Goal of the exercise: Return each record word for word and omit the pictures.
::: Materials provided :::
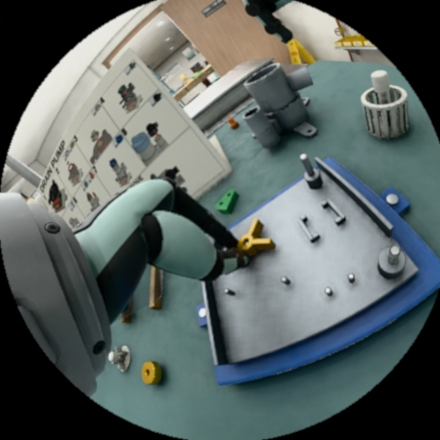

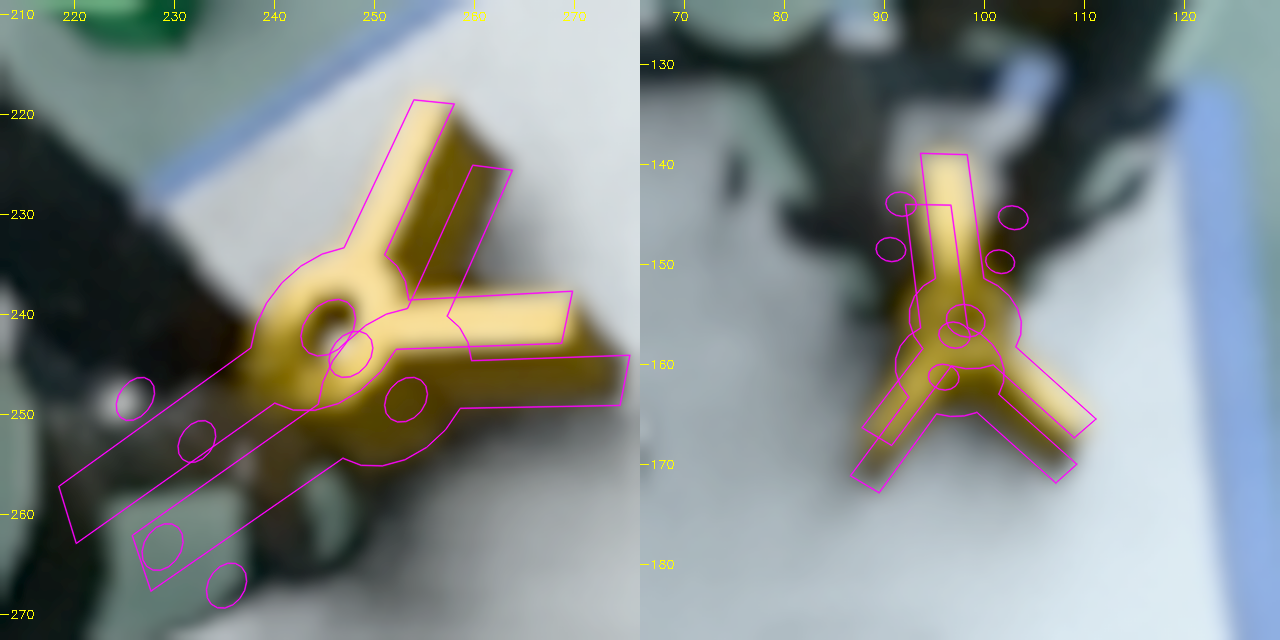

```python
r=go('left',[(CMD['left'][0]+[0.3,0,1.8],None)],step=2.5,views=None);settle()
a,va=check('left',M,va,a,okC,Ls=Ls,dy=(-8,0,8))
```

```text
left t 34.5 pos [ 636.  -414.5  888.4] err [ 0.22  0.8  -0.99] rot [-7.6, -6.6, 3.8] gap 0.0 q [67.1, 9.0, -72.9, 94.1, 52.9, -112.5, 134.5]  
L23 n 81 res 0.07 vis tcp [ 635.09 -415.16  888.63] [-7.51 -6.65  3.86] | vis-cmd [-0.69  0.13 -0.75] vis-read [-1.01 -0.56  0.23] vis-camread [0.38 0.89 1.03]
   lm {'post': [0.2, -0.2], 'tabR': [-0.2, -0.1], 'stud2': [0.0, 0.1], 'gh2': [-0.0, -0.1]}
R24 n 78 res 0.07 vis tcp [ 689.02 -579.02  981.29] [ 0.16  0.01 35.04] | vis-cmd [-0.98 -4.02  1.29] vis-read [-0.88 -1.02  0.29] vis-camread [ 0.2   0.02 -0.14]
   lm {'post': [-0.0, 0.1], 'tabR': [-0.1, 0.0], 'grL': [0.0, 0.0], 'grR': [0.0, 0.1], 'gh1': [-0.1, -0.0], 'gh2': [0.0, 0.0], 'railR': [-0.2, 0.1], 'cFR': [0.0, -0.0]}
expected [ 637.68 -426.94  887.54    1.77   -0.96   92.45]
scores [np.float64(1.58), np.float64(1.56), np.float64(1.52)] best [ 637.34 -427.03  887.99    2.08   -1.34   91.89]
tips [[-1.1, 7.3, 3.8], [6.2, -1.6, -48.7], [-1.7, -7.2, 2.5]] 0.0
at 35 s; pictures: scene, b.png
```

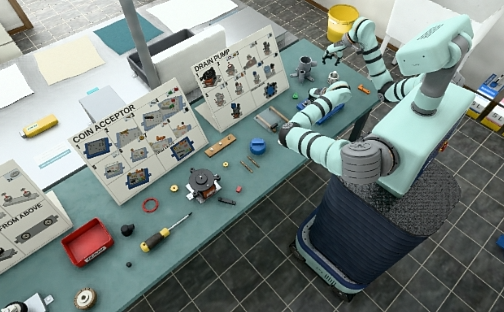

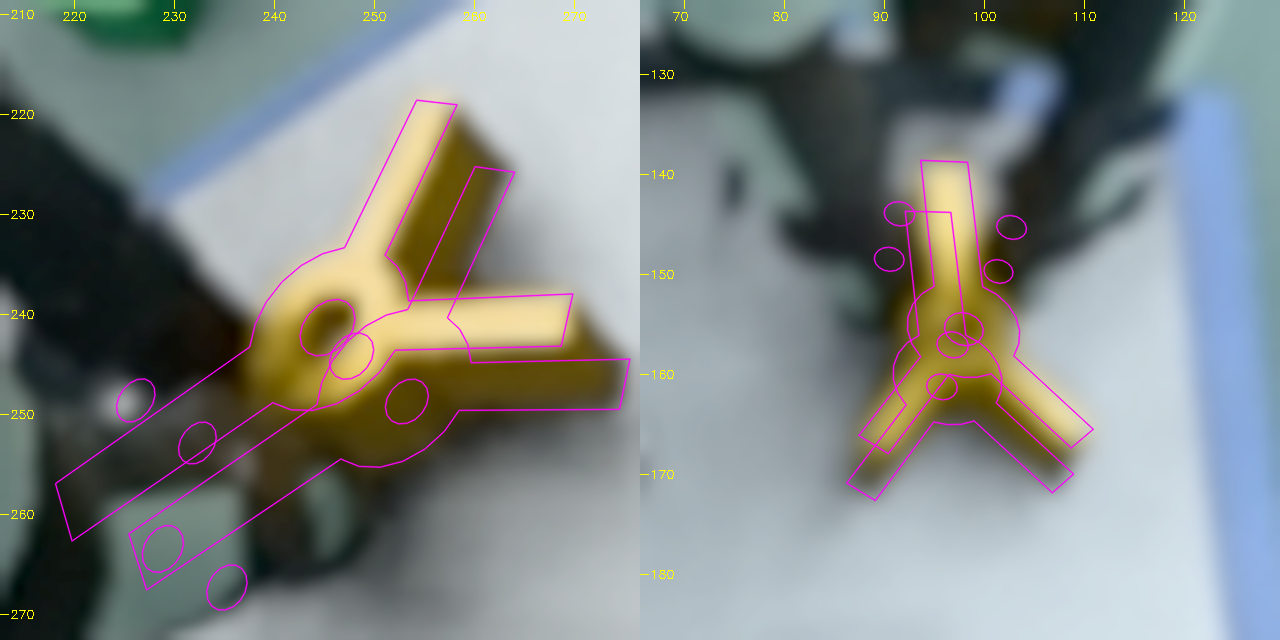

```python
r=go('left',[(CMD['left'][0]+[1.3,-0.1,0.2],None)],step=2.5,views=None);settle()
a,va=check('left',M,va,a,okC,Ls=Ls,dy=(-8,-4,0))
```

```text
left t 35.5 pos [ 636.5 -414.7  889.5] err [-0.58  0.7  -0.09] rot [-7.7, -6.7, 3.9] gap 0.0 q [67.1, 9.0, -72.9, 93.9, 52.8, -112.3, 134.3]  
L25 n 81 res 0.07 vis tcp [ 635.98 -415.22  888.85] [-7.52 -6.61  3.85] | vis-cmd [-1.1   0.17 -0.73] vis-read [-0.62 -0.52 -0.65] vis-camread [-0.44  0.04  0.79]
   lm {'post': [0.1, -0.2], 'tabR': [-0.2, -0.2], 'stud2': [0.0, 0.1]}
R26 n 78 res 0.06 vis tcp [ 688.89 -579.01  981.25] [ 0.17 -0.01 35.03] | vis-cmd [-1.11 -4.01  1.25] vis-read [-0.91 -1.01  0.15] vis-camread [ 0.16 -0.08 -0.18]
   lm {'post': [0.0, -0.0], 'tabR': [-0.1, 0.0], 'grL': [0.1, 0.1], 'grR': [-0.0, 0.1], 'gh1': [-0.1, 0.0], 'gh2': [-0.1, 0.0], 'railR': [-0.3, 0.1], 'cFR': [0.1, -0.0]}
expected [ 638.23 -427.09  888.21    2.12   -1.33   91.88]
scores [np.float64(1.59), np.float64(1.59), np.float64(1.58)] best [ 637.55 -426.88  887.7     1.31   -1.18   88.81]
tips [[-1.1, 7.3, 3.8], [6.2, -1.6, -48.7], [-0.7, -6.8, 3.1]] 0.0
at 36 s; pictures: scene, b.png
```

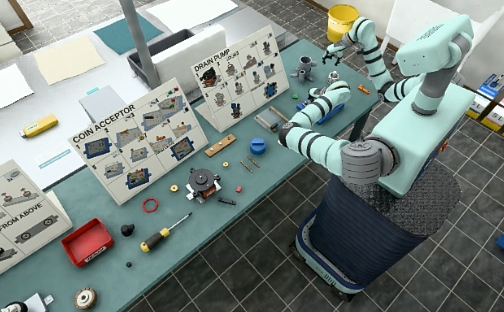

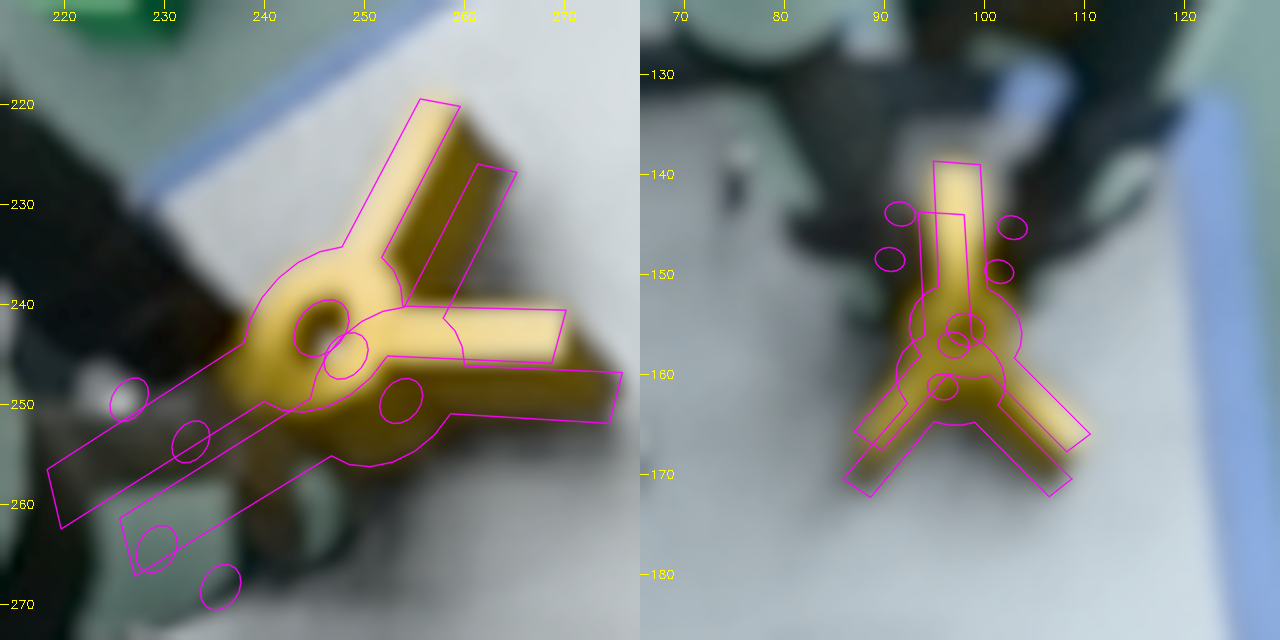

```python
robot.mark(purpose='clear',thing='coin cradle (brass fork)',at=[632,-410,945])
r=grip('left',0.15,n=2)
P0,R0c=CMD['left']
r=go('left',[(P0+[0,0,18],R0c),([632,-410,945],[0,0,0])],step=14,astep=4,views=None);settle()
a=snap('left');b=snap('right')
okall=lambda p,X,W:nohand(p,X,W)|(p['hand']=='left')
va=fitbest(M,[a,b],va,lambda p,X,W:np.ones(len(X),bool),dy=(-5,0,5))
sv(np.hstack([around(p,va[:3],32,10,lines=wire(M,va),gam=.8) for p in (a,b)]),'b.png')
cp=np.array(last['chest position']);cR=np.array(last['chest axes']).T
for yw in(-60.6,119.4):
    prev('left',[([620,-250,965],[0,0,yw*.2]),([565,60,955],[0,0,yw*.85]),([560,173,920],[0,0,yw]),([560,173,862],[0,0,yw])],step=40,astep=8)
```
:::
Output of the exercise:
```python
r=go('left',[(CMD['left'][0]+[0.3,0,1.8],None)],step=2.5,views=None);settle()
a,va=check('left',M,va,a,okC,Ls=Ls,dy=(-8,0,8))
```

```text
left t 34.5 pos [ 636.  -414.5  888.4] err [ 0.22  0.8  -0.99] rot [-7.6, -6.6, 3.8] gap 0.0 q [67.1, 9.0, -72.9, 94.1, 52.9, -112.5, 134.5]  
L23 n 81 res 0.07 vis tcp [ 635.09 -415.16  888.63] [-7.51 -6.65  3.86] | vis-cmd [-0.69  0.13 -0.75] vis-read [-1.01 -0.56  0.23] vis-camread [0.38 0.89 1.03]
   lm {'post': [0.2, -0.2], 'tabR': [-0.2, -0.1], 'stud2': [0.0, 0.1], 'gh2': [-0.0, -0.1]}
R24 n 78 res 0.07 vis tcp [ 689.02 -579.02  981.29] [ 0.16  0.01 35.04] | vis-cmd [-0.98 -4.02  1.29] vis-read [-0.88 -1.02  0.29] vis-camread [ 0.2   0.02 -0.14]
   lm {'post': [-0.0, 0.1], 'tabR': [-0.1, 0.0], 'grL': [0.0, 0.0], 'grR': [0.0, 0.1], 'gh1': [-0.1, -0.0], 'gh2': [0.0, 0.0], 'railR': [-0.2, 0.1], 'cFR': [0.0, -0.0]}
expected [ 637.68 -426.94  887.54    1.77   -0.96   92.45]
scores [np.float64(1.58), np.float64(1.56), np.float64(1.52)] best [ 637.34 -427.03  887.99    2.08   -1.34   91.89]
tips [[-1.1, 7.3, 3.8], [6.2, -1.6, -48.7], [-1.7, -7.2, 2.5]] 0.0
at 35 s; pictures: scene, b.png
```



```python
r=go('left',[(CMD['left'][0]+[1.3,-0.1,0.2],None)],step=2.5,views=None);settle()
a,va=check('left',M,va,a,okC,Ls=Ls,dy=(-8,-4,0))
```

```text
left t 35.5 pos [ 636.5 -414.7  889.5] err [-0.58  0.7  -0.09] rot [-7.7, -6.7, 3.9] gap 0.0 q [67.1, 9.0, -72.9, 93.9, 52.8, -112.3, 134.3]  
L25 n 81 res 0.07 vis tcp [ 635.98 -415.22  888.85] [-7.52 -6.61  3.85] | vis-cmd [-1.1   0.17 -0.73] vis-read [-0.62 -0.52 -0.65] vis-camread [-0.44  0.04  0.79]
   lm {'post': [0.1, -0.2], 'tabR': [-0.2, -0.2], 'stud2': [0.0, 0.1]}
R26 n 78 res 0.06 vis tcp [ 688.89 -579.01  981.25] [ 0.17 -0.01 35.03] | vis-cmd [-1.11 -4.01  1.25] vis-read [-0.91 -1.01  0.15] vis-camread [ 0.16 -0.08 -0.18]
   lm {'post': [0.0, -0.0], 'tabR': [-0.1, 0.0], 'grL': [0.1, 0.1], 'grR': [-0.0, 0.1], 'gh1': [-0.1, 0.0], 'gh2': [-0.1, 0.0], 'railR': [-0.3, 0.1], 'cFR': [0.1, -0.0]}
expected [ 638.23 -427.09  888.21    2.12   -1.33   91.88]
scores [np.float64(1.59), np.float64(1.59), np.float64(1.58)] best [ 637.55 -426.88  887.7     1.31   -1.18   88.81]
tips [[-1.1, 7.3, 3.8], [6.2, -1.6, -48.7], [-0.7, -6.8, 3.1]] 0.0
at 36 s; pictures: scene, b.png
```



```python
robot.mark(purpose='clear',thing='coin cradle (brass fork)',at=[632,-410,945])
r=grip('left',0.15,n=2)
P0,R0c=CMD['left']
r=go('left',[(P0+[0,0,18],R0c),([632,-410,945],[0,0,0])],step=14,astep=4,views=None);settle()
a=snap('left');b=snap('right')
okall=lambda p,X,W:nohand(p,X,W)|(p['hand']=='left')
va=fitbest(M,[a,b],va,lambda p,X,W:np.ones(len(X),bool),dy=(-5,0,5))
sv(np.hstack([around(p,va[:3],32,10,lines=wire(M,va),gam=.8) for p in (a,b)]),'b.png')
cp=np.array(last['chest position']);cR=np.array(last['chest axes']).T
for yw in(-60.6,119.4):
    prev('left',[([620,-250,965],[0,0,yw*.2]),([565,60,955],[0,0,yw*.85]),([560,173,920],[0,0,yw]),([560,173,862],[0,0,yw])],step=40,astep=8)
```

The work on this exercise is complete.